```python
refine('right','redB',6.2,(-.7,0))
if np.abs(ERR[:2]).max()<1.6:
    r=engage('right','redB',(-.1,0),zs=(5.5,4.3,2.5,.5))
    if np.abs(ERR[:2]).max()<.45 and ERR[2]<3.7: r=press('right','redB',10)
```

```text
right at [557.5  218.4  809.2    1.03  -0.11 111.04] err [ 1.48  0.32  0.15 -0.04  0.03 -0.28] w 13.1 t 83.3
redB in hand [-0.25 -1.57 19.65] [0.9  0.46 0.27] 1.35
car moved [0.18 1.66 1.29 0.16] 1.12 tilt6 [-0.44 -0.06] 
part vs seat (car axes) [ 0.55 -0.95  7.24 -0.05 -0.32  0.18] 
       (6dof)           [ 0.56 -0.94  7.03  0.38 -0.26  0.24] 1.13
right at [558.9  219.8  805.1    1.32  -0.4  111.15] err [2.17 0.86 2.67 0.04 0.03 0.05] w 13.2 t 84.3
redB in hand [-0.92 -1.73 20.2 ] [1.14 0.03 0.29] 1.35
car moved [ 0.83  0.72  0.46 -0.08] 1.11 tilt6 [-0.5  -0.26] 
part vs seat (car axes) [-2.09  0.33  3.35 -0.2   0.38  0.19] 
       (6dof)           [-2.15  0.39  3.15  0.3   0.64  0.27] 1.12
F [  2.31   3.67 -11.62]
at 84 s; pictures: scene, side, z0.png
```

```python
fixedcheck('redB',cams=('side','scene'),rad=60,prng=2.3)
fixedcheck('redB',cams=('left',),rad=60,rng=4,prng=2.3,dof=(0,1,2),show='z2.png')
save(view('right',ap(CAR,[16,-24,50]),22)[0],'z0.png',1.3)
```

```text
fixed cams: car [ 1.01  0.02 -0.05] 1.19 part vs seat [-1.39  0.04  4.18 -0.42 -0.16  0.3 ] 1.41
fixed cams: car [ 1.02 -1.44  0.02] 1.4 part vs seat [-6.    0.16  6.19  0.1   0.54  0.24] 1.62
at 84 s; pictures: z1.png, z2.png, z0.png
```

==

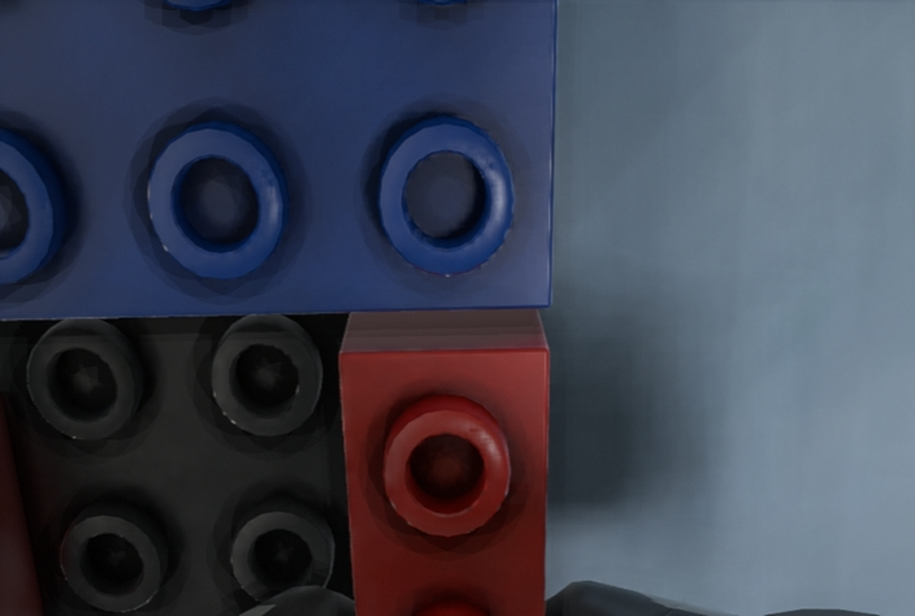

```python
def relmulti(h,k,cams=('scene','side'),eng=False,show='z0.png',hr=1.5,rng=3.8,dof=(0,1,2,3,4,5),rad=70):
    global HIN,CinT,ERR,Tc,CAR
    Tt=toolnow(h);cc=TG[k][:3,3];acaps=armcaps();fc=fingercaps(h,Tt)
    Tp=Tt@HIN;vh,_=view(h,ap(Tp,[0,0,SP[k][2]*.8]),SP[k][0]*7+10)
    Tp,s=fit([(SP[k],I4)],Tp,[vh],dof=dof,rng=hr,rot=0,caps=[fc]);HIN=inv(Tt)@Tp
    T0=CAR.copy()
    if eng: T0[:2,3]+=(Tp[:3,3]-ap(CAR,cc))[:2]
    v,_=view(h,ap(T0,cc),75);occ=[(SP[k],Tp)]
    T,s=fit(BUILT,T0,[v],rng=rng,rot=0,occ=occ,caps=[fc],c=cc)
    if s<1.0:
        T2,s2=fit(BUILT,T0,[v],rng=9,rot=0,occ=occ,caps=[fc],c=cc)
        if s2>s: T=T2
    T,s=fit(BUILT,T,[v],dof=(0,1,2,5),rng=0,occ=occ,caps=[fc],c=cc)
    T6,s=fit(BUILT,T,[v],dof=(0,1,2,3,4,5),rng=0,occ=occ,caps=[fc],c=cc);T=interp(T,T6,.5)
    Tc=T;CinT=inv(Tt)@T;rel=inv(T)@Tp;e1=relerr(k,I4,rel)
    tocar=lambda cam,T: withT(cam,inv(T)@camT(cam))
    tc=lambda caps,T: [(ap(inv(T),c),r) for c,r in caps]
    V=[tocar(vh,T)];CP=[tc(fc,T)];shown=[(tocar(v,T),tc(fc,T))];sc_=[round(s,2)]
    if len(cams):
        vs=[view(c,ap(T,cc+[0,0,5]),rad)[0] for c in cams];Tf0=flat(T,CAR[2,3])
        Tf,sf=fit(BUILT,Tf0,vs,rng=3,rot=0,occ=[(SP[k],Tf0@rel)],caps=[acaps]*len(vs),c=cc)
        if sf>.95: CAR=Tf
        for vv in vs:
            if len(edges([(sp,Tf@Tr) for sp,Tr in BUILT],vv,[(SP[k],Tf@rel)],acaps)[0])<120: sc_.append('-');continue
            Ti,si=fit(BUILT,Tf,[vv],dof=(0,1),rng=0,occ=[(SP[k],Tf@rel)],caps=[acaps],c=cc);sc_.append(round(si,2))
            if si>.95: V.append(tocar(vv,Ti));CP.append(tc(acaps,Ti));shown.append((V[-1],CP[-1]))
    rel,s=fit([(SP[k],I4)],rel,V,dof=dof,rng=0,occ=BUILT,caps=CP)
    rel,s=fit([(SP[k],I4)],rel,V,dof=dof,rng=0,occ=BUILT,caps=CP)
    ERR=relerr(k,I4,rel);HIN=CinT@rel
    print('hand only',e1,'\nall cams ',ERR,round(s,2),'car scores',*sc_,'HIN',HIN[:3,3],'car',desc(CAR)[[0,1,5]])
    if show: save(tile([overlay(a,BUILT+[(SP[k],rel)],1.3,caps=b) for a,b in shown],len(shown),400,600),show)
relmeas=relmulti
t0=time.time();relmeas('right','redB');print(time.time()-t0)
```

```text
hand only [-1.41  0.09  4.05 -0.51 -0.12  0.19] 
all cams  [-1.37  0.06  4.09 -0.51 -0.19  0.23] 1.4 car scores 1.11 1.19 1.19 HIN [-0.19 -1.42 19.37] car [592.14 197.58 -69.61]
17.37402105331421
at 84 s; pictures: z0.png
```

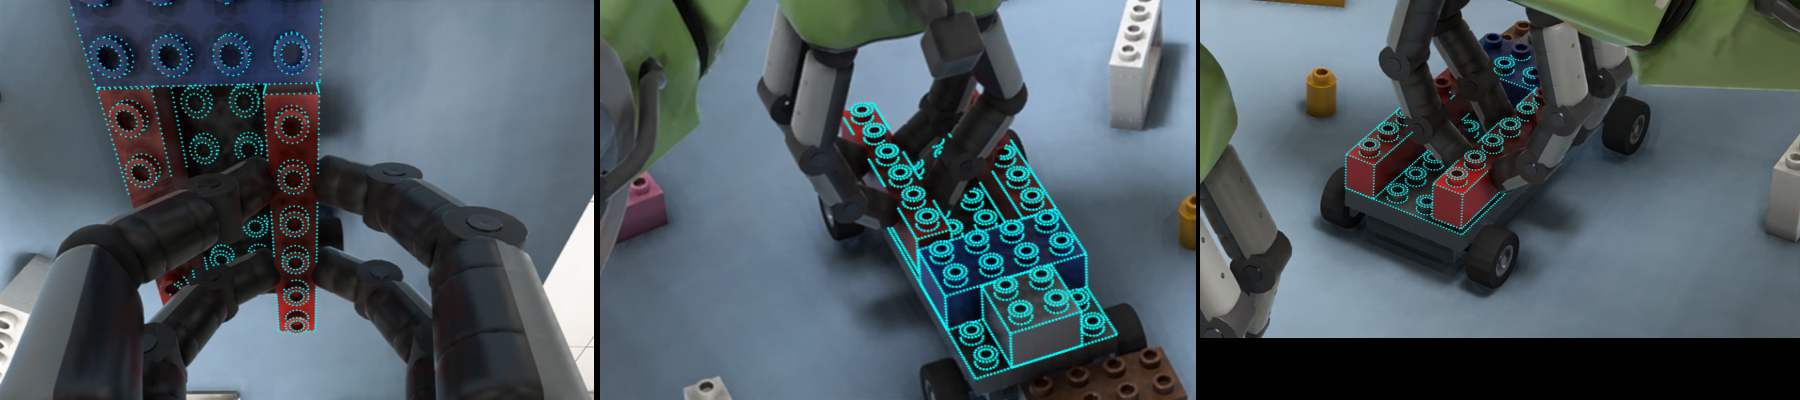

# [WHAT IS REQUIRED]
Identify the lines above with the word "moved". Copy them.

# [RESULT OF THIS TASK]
car moved [0.18 1.66 1.29 0.16] 1.12 tilt6 [-0.44 -0.06] 
car moved [ 0.83  0.72  0.46 -0.08] 1.11 tilt6 [-0.5  -0.26] 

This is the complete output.